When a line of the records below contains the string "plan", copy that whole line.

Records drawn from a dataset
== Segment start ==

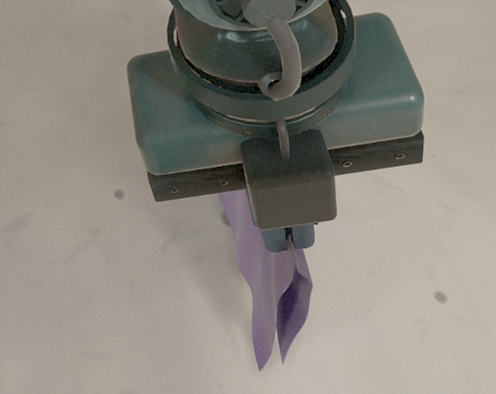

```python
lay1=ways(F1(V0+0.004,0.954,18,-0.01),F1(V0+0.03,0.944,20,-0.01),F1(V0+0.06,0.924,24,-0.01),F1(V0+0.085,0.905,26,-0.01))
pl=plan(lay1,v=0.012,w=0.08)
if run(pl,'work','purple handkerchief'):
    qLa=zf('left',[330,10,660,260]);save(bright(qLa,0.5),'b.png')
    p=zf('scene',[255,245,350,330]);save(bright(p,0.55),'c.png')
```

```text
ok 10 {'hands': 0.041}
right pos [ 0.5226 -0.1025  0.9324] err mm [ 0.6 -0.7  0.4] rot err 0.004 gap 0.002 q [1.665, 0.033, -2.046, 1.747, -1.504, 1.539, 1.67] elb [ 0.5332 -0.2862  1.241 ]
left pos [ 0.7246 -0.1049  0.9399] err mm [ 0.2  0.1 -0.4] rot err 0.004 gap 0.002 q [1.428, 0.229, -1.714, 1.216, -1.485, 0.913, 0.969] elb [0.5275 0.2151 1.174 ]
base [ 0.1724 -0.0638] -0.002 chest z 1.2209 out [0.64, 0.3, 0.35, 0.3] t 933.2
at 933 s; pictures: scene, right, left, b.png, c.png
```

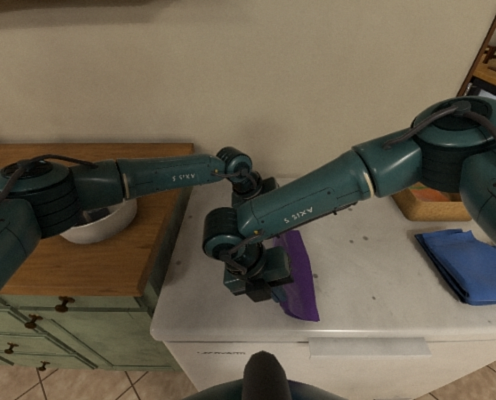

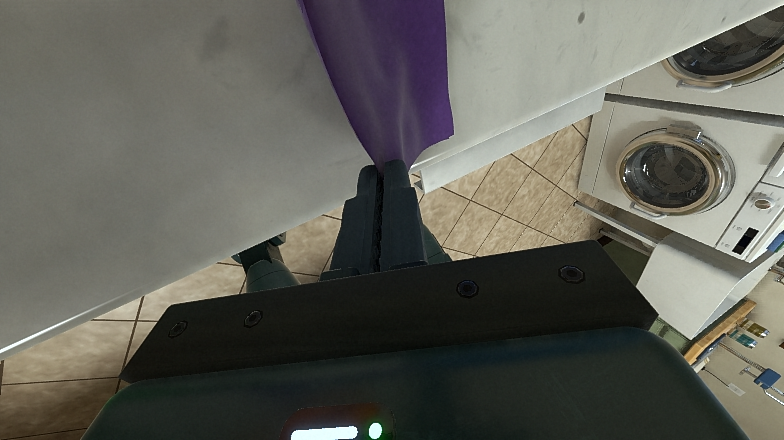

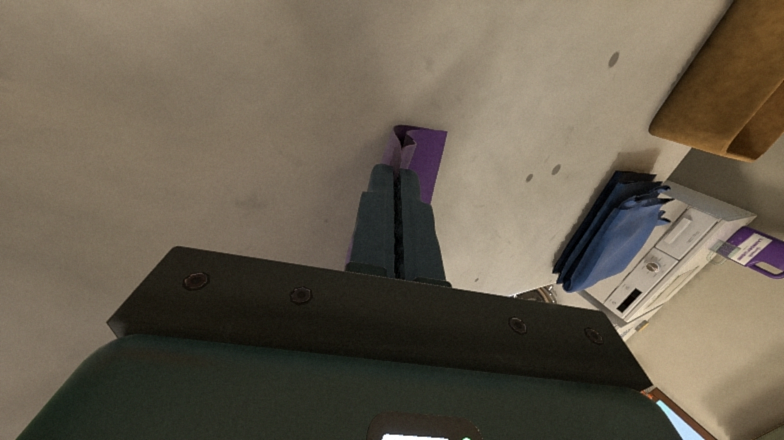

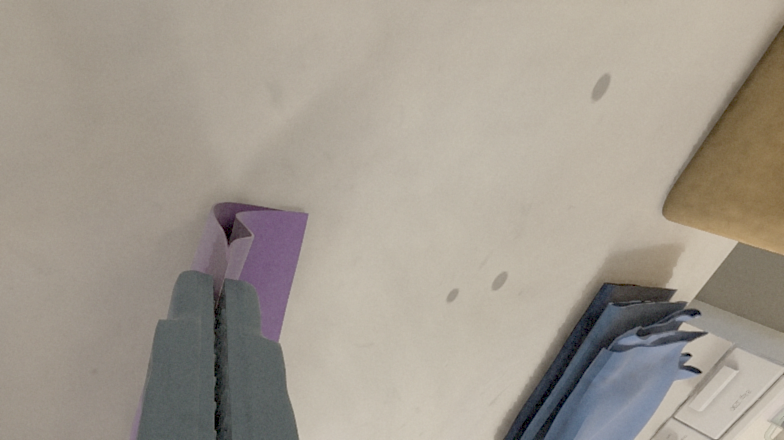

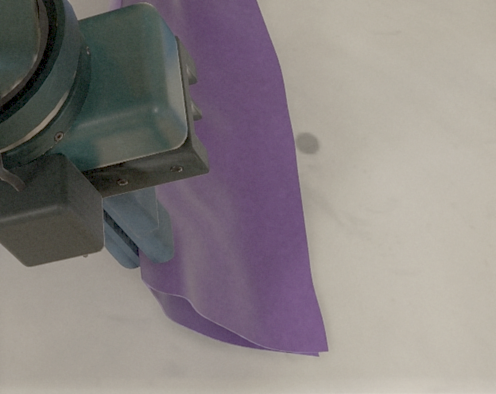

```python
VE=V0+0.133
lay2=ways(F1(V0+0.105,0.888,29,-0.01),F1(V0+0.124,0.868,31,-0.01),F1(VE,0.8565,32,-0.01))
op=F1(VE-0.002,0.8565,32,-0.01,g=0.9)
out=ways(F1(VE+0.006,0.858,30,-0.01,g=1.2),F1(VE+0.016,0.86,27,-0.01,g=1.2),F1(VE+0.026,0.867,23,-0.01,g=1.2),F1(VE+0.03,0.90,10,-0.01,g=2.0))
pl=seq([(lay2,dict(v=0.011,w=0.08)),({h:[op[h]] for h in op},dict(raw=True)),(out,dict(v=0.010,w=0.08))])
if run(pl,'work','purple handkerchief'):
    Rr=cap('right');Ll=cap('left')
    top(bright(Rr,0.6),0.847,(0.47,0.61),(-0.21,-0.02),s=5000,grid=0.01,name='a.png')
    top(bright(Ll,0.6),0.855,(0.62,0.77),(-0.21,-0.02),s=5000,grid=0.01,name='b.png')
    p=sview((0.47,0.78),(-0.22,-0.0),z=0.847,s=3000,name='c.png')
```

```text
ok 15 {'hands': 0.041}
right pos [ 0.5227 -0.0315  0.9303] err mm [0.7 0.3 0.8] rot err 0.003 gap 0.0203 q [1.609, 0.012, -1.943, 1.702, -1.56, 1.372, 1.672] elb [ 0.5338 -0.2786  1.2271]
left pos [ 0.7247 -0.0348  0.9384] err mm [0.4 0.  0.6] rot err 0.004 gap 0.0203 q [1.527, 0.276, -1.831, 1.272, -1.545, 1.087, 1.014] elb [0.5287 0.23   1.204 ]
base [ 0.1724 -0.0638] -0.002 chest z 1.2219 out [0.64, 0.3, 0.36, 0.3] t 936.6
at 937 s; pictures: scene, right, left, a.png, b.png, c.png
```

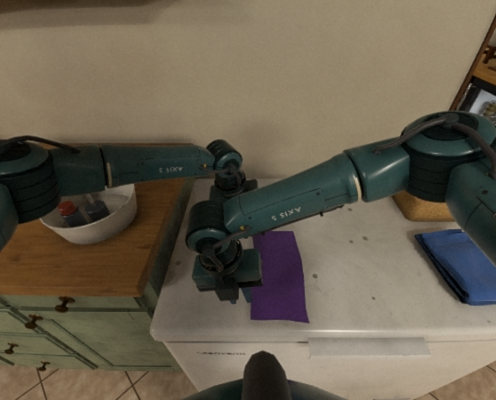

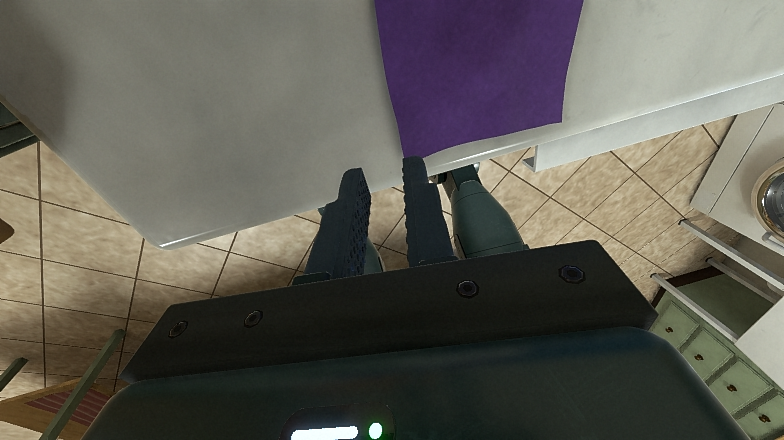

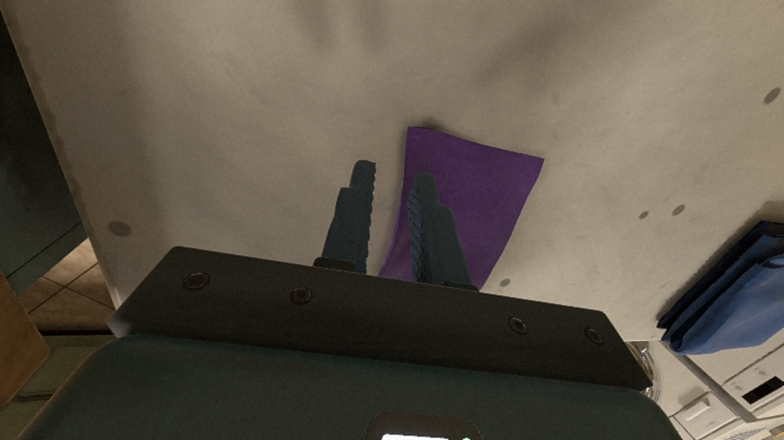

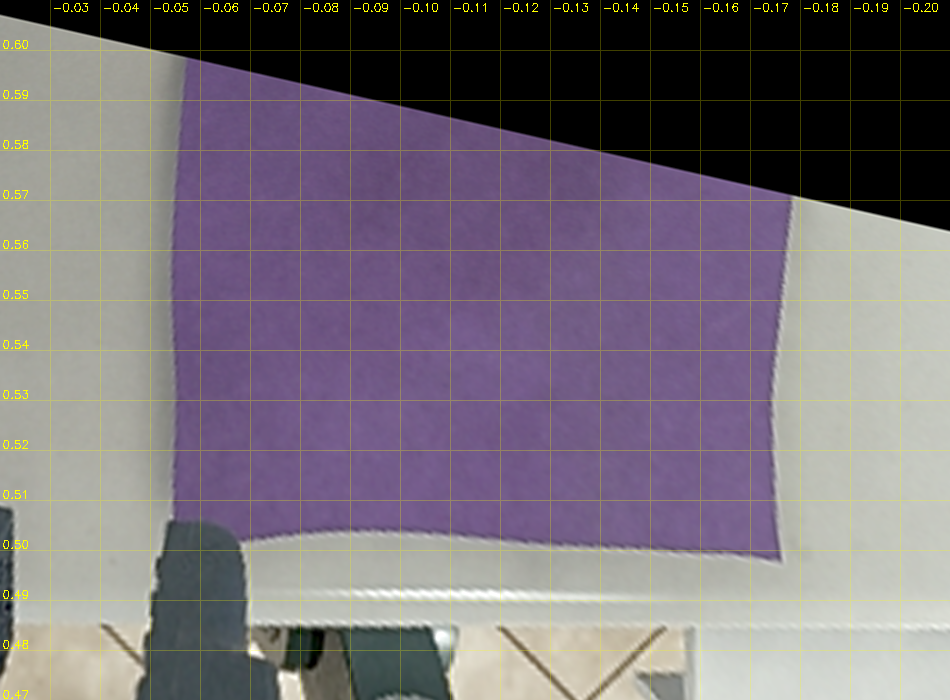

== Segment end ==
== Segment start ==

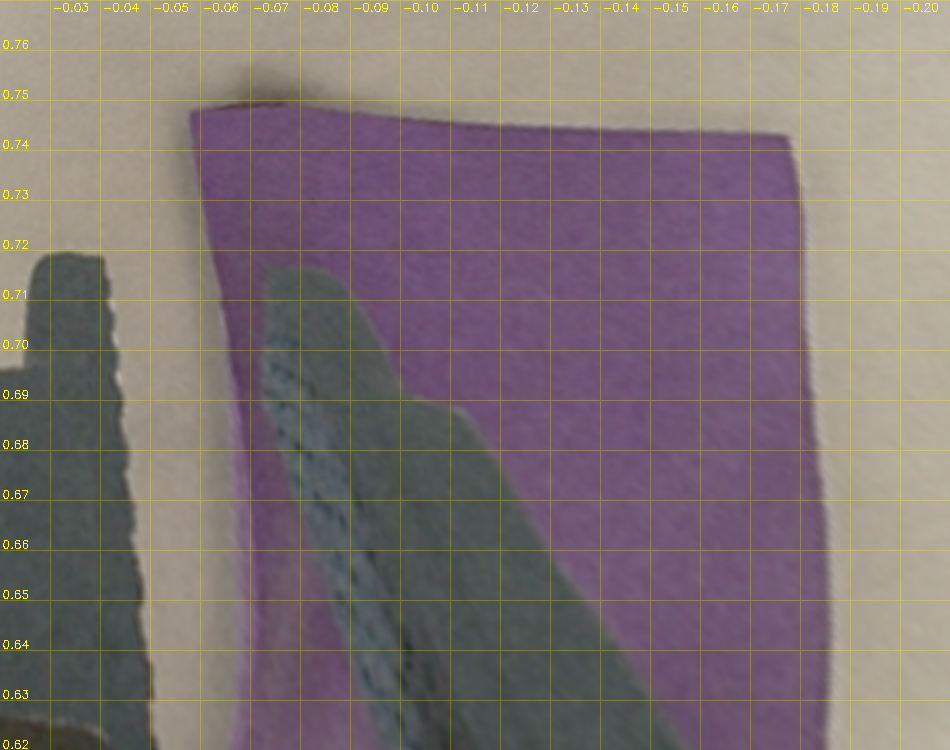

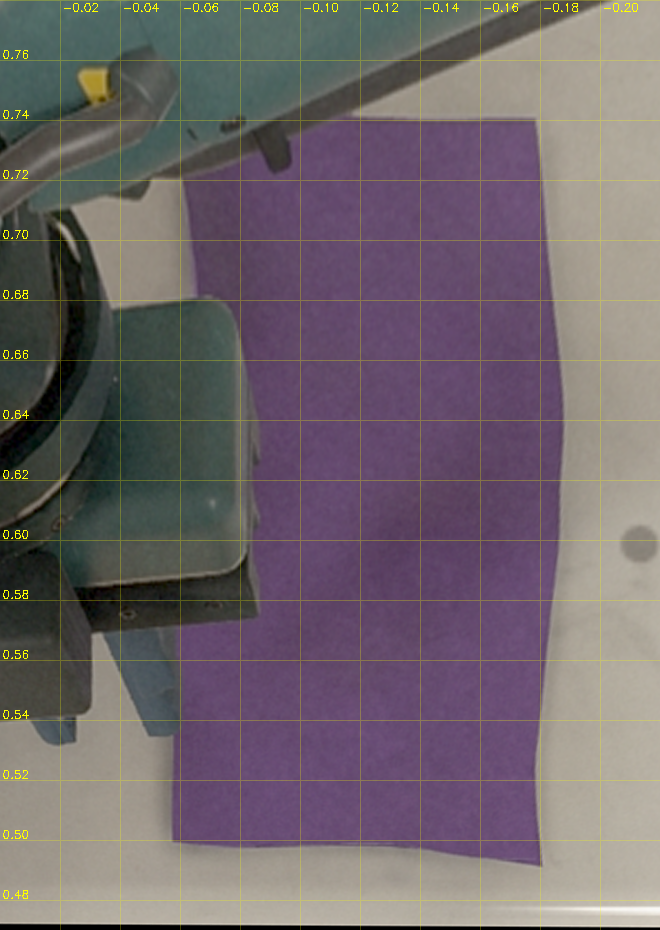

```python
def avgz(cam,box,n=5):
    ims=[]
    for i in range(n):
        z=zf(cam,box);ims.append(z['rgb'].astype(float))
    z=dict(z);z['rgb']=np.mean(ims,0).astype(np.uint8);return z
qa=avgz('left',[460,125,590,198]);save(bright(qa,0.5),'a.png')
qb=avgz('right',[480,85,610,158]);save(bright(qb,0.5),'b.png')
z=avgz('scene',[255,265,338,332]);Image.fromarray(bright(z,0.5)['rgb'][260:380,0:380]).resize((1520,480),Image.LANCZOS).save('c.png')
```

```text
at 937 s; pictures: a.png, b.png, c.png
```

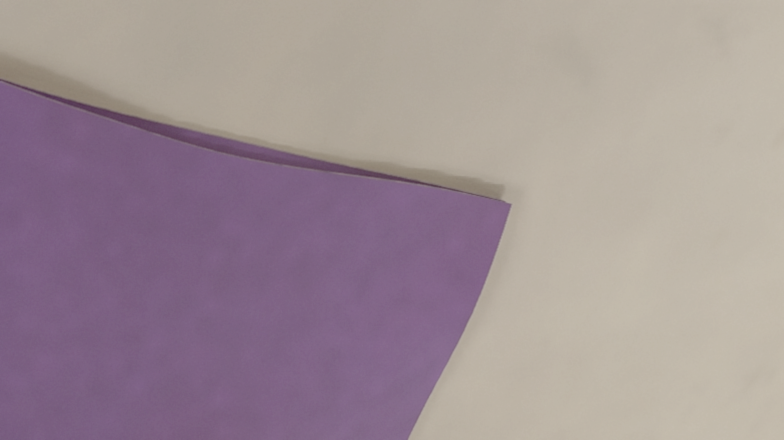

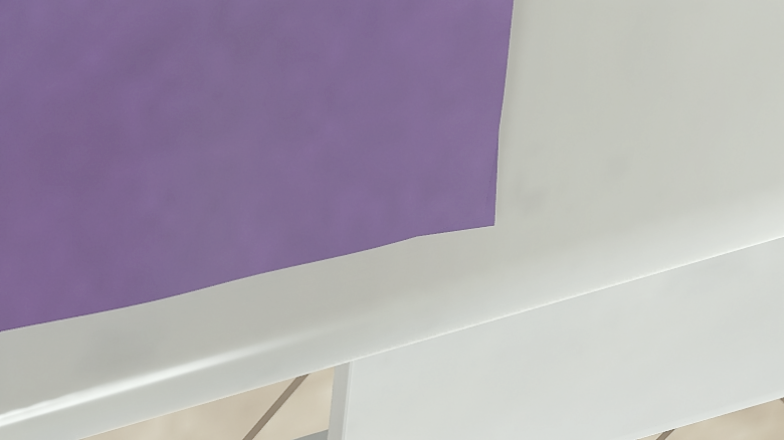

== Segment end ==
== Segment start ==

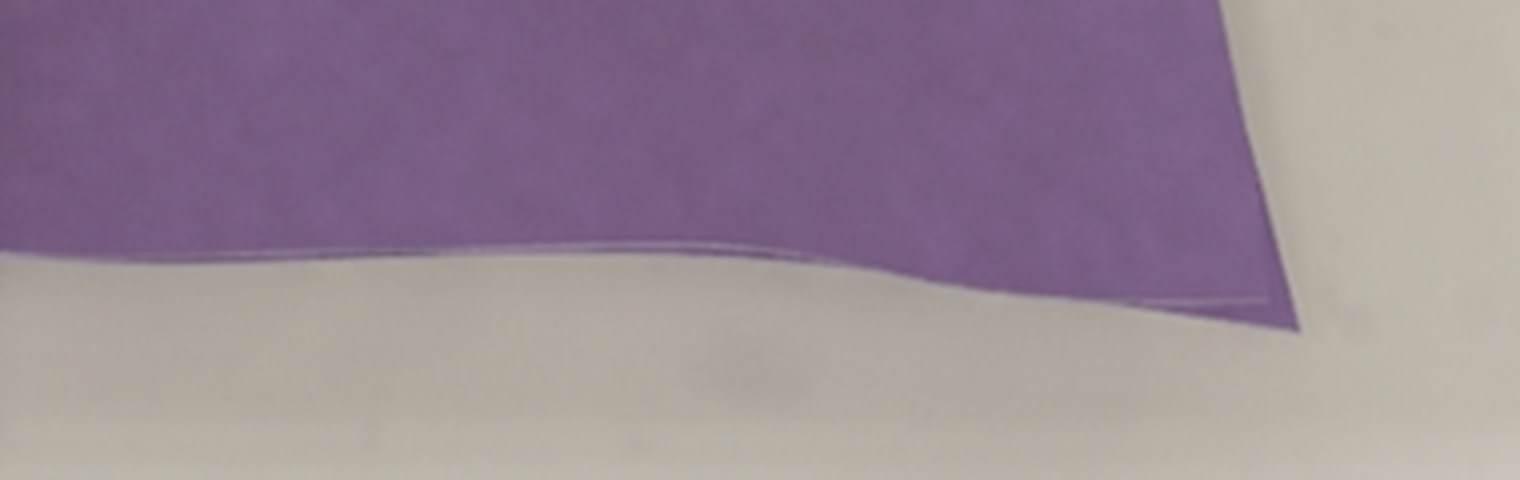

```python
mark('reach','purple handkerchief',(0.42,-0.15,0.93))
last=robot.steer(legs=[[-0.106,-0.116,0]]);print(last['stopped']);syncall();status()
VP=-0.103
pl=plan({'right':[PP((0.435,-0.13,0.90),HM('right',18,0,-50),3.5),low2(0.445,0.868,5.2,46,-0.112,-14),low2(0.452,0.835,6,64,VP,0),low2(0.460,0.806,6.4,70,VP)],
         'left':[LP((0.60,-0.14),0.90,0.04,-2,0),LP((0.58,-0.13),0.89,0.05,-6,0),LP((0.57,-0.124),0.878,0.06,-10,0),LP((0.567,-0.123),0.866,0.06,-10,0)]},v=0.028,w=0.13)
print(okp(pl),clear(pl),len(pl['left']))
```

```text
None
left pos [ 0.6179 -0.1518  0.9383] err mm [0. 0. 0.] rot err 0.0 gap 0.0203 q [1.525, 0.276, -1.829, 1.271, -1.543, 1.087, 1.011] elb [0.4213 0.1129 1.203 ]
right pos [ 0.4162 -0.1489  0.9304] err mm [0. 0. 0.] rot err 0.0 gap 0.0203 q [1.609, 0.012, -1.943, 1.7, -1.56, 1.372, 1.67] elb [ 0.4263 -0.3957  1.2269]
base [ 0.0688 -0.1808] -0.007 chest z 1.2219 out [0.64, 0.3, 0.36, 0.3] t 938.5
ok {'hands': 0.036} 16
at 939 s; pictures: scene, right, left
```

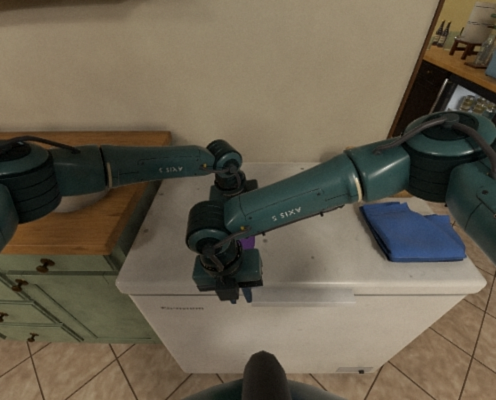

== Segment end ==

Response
pl=plan(lay1,v=0.012,w=0.08)
pl=plan({'right':[PP((0.435,-0.13,0.90),HM('right',18,0,-50),3.5),low2(0.445,0.868,5.2,46,-0.112,-14),low2(0.452,0.835,6,64,VP,0),low2(0.460,0.806,6.4,70,VP)],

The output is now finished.